Branch-and-Bound (Global Search) -- This method is available for univariate problems with no general constraints but with finite bounds.  To select it, use the $\mathrm{method}=\mathrm{branchandbound}$ option.  This method differs from others in the Optimization package in that a global search is performed.  It initially uses a branch-and-bound algorithm, which assumes Lipschitz continuity. The solution is further refined with a local search.

Modified Newton -- The modified Newton method is available for unconstrained or finitely bounded problems.  To select it, use the $\mathrm{method}=\mathrm{modifiednewton}$ option.  The method uses the gradient of the objective function, which is computed automatically with algebraic or operator forms but must be provided explicitly with Matrix form.

Nonlinear Simplex -- The nonlinear Simplex, or Nelder-Mead, method is available for problems having no bounds or general constraints.  To select it, use the $\mathrm{method}=\mathrm{nonlinearsimplex}$ option.  This method, which does not require derivatives, tends to be slow but robust so it is appropriate for objective functions that are prone to inaccuracies.  For best performance, the optimization problem should be scaled so that the solution values are of order unity.

Preconditioned Conjugate Gradient (PCG) -- The preconditioned limited-memory quasi-Newton conjugate gradient method is available for problems having no bounds or general constraints.  To select it, use the $\mathrm{method}=\mathrm{pcg}$ option. The method uses the gradient of the objective function, which is computed automatically with algebraic or operator forms but must be provided explicitly with Matrix form.

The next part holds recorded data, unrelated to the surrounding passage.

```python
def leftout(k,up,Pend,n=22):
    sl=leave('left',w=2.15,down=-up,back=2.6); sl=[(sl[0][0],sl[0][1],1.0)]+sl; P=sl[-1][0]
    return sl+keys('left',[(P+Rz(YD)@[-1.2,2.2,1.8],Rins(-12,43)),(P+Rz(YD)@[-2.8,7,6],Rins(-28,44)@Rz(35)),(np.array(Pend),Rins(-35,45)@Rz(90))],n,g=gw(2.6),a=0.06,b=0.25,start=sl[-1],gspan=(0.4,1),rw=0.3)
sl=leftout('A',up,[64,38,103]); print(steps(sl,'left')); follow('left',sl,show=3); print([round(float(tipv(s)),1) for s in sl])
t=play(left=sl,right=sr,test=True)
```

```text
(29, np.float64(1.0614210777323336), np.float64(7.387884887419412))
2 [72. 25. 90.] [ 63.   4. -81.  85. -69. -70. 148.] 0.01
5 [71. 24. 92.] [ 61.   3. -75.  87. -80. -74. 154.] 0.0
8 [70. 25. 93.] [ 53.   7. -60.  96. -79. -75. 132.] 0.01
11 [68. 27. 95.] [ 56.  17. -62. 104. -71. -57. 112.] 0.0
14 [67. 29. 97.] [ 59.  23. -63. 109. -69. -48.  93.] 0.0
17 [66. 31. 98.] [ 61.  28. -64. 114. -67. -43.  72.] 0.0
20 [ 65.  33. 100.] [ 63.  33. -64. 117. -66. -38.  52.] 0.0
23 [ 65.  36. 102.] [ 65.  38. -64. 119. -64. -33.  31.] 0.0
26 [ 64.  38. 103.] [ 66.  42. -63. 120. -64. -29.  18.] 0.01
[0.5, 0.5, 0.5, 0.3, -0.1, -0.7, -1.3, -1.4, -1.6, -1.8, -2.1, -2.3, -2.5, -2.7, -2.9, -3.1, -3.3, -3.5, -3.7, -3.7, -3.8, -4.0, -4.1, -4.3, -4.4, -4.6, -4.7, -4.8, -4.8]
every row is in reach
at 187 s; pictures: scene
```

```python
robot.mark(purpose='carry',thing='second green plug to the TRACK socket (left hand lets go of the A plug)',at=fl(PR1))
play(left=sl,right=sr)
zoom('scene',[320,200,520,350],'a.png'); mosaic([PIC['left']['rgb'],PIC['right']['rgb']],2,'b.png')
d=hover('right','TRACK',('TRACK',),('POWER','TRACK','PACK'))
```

Sequential Quadratic Programming (SQP) -- The SQP method is available for arbitrary unconstrained or constrained nonlinear programs. To select it, use the $\mathrm{method}=\mathrm{sqp}$ option.  The method uses derivatives automatically computed by Maple or explicitly provided through the options. If these are not available, numerical derivatives are computed.

If the method option is not provided, the method is chosen by NLPSolve according to the following rules.  If the optimization problem is univariate and unconstrained except for finite bounds, quadratic interpolation is used.  If the problem is unconstrained and the gradient of the objective function is available, the PCG method is used.  Otherwise, the SQP method is used.

Least-squares problems are solved by the LSSolve command.  When the residuals in the objective function and the constraints are all linear, then an active-set method is used.  When the problem is nonlinear, the method option can be used to specify a particular method.  If the optimization problem does not satisfy the conditions of the requested method, then an error is issued.

The methods used by the LSSolve command for nonlinear problems are described below.

Gauss-Newton and Modified Newton -- This method, based on a combined Gauss-Newton and modified Newton algorithm, is available for problems having no bounds or general constraints.  It does not require derivatives.  To select it, use the $\mathrm{method}=\mathrm{modifiednewton}$ option.

Sequential Quadratic Programming (SQP) -- The SQP method is available for arbitrary unconstrained or constrained nonlinear least-squares problems.  To select it, use the $\mathrm{method}=\mathrm{sqp}$ option.  The method uses derivatives automatically computed by Maple or explicitly provided through the options. If these are not available, numerical derivatives are computed.

If the method option is not provided, the method is chosen by LSSolve according to the following rules.  If the optimization problem is unconstrained and unbounded, then the modified Newton method is used. Otherwise, the SQP method is used.